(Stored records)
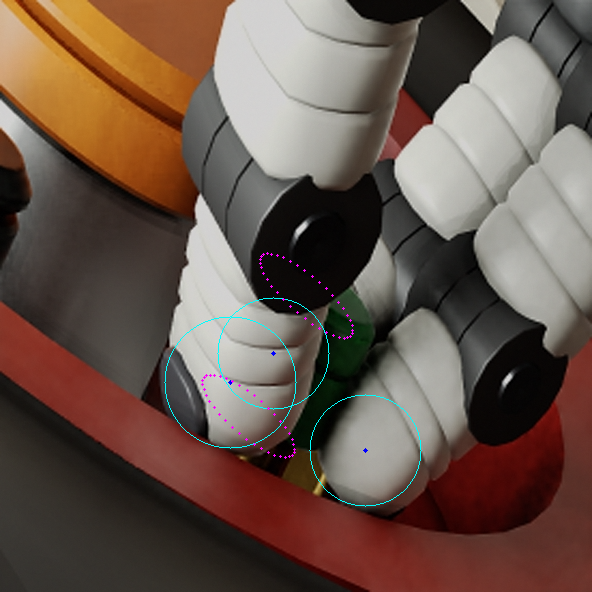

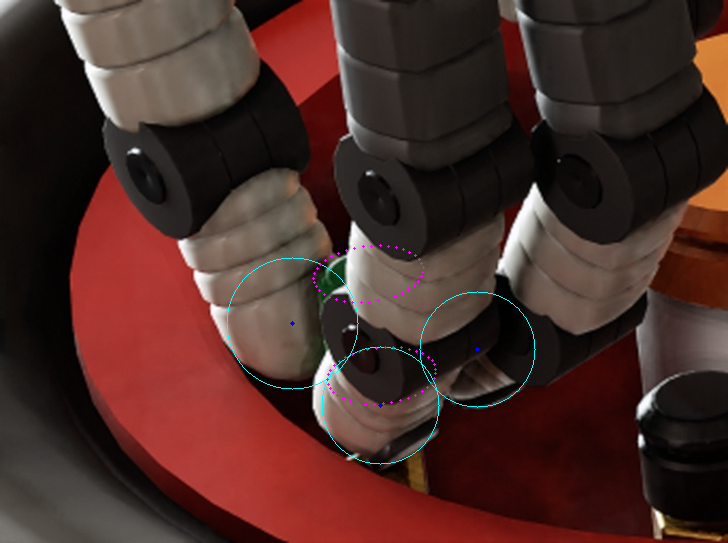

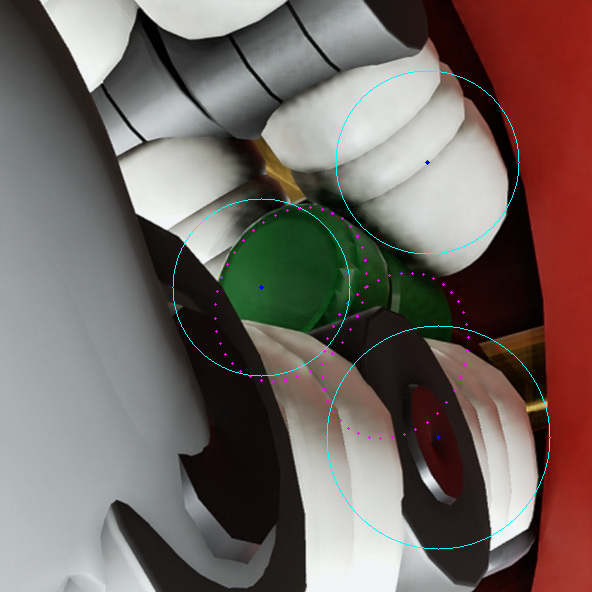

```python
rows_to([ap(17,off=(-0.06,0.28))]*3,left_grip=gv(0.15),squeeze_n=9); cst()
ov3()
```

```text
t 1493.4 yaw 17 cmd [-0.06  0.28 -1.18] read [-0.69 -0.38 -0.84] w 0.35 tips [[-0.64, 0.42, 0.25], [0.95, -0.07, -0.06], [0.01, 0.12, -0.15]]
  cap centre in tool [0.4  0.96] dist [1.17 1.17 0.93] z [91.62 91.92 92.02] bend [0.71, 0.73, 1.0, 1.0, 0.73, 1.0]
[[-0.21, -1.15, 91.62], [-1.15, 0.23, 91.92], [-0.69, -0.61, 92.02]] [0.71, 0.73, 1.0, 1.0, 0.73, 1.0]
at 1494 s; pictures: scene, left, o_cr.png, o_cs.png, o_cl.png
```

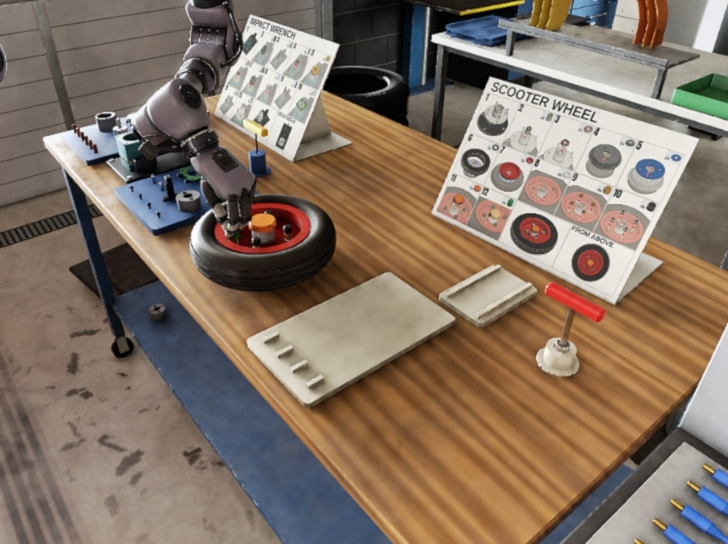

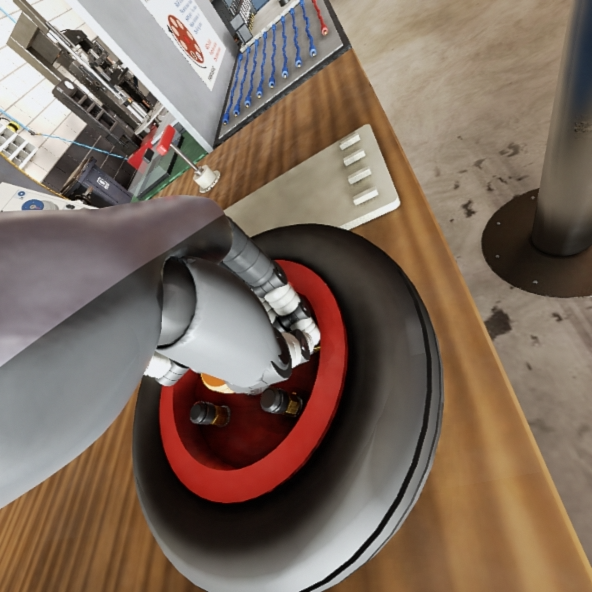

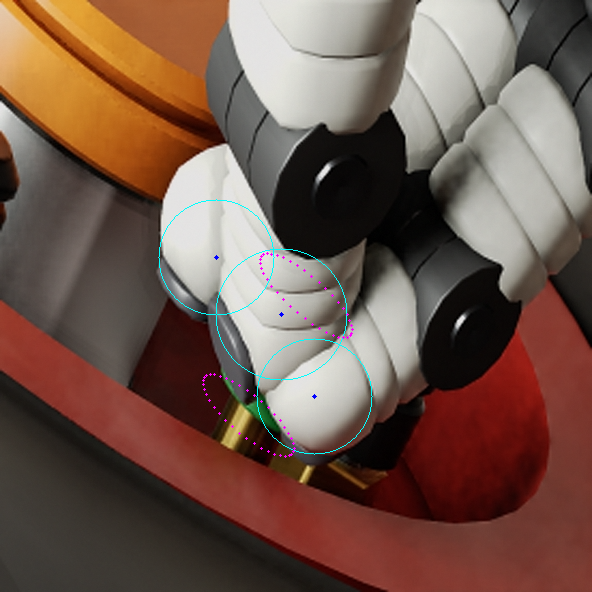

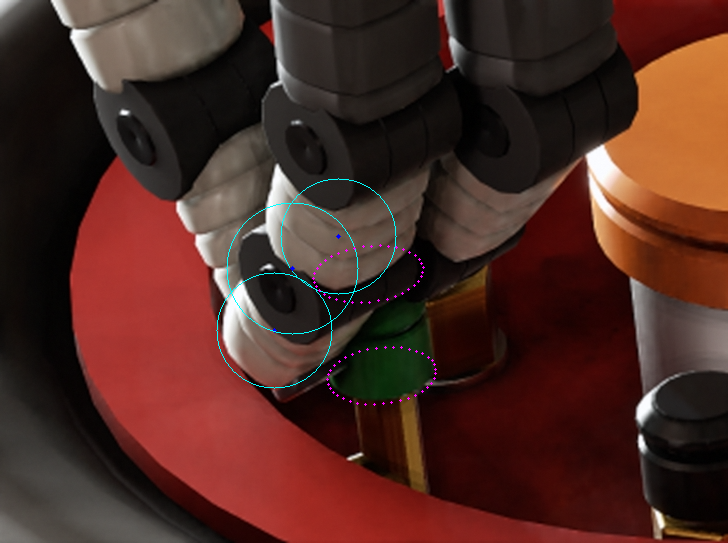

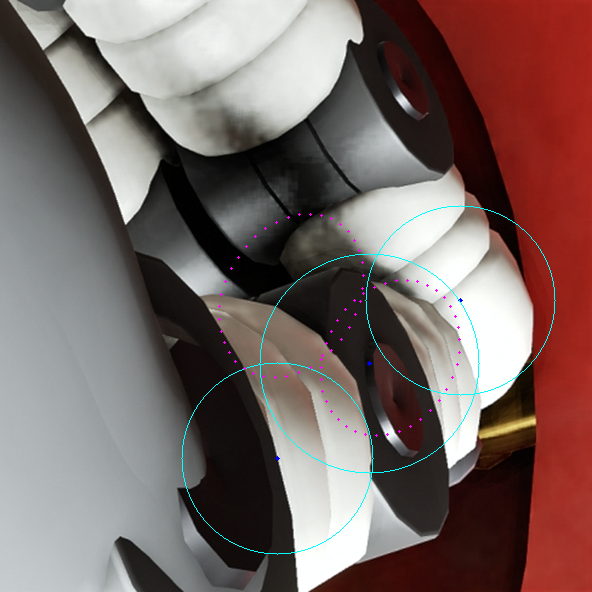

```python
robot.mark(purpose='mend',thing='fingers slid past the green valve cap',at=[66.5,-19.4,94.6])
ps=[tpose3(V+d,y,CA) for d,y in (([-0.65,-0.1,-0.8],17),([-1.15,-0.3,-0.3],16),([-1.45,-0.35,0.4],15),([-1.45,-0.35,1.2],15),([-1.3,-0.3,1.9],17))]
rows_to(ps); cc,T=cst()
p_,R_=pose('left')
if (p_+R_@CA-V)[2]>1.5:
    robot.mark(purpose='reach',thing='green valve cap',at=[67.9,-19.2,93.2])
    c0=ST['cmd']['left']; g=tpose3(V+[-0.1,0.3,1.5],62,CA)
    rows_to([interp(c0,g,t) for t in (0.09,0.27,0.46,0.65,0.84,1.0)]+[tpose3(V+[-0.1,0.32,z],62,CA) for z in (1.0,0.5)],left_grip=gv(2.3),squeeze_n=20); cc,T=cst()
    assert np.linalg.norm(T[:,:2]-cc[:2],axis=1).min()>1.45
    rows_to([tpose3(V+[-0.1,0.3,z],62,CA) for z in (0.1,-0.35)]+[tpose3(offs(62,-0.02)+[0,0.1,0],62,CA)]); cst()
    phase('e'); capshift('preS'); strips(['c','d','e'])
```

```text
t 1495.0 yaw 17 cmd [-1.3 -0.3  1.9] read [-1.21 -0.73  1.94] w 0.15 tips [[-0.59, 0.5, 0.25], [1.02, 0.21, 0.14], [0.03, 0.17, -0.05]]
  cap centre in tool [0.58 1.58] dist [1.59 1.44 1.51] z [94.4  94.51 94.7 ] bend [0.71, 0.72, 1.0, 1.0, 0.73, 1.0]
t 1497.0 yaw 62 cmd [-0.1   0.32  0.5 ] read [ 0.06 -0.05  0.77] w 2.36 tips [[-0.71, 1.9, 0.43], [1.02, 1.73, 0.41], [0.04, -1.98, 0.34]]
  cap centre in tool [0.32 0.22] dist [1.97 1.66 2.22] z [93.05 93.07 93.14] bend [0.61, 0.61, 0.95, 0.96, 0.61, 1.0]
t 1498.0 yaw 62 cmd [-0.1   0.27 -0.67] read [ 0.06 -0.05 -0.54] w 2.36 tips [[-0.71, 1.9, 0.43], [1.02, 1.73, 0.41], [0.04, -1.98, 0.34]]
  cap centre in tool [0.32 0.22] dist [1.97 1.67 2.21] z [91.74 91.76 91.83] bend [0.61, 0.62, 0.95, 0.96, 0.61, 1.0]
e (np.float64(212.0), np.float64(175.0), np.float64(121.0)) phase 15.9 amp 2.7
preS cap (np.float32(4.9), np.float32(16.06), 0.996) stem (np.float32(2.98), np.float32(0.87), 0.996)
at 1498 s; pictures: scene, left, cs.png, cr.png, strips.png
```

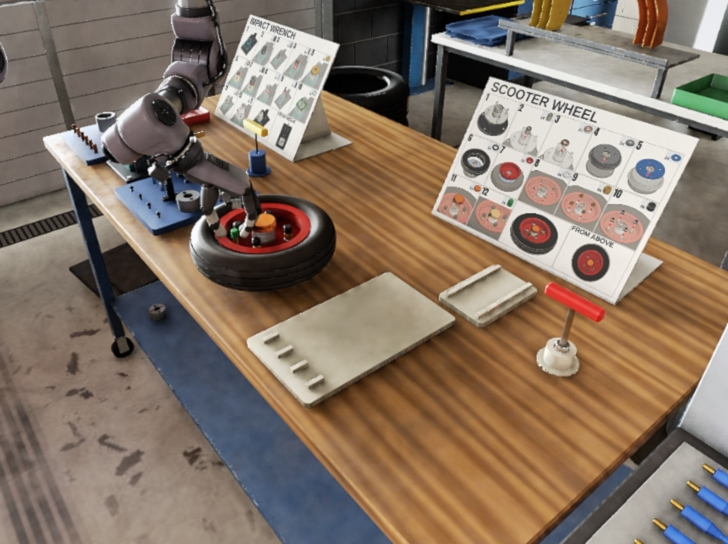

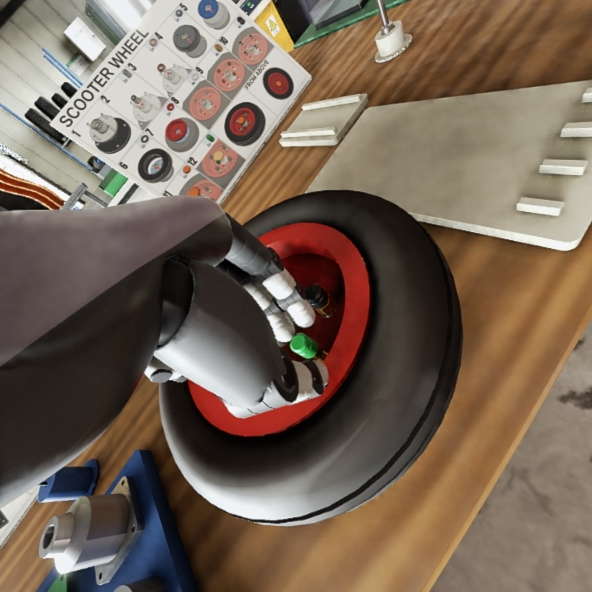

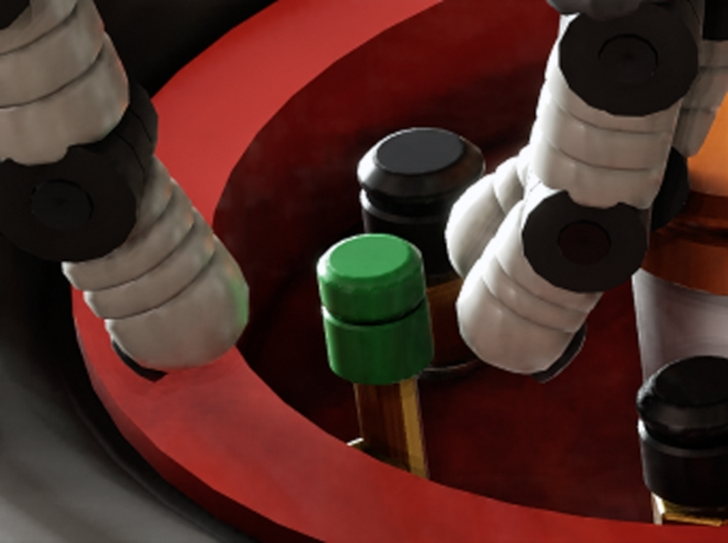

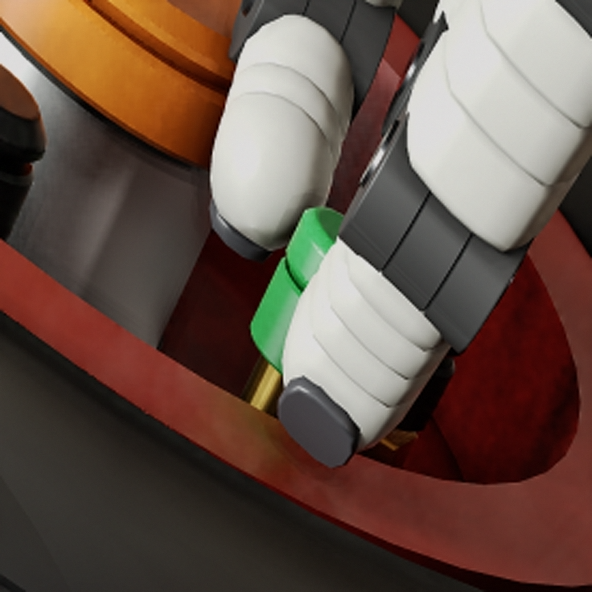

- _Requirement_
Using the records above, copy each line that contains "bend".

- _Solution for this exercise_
  cap centre in tool [0.4  0.96] dist [1.17 1.17 0.93] z [91.62 91.92 92.02] bend [0.71, 0.73, 1.0, 1.0, 0.73, 1.0]
  cap centre in tool [0.58 1.58] dist [1.59 1.44 1.51] z [94.4  94.51 94.7 ] bend [0.71, 0.72, 1.0, 1.0, 0.73, 1.0]
  cap centre in tool [0.32 0.22] dist [1.97 1.66 2.22] z [93.05 93.07 93.14] bend [0.61, 0.61, 0.95, 0.96, 0.61, 1.0]
  cap centre in tool [0.32 0.22] dist [1.97 1.67 2.21] z [91.74 91.76 91.83] bend [0.61, 0.62, 0.95, 0.96, 0.61, 1.0]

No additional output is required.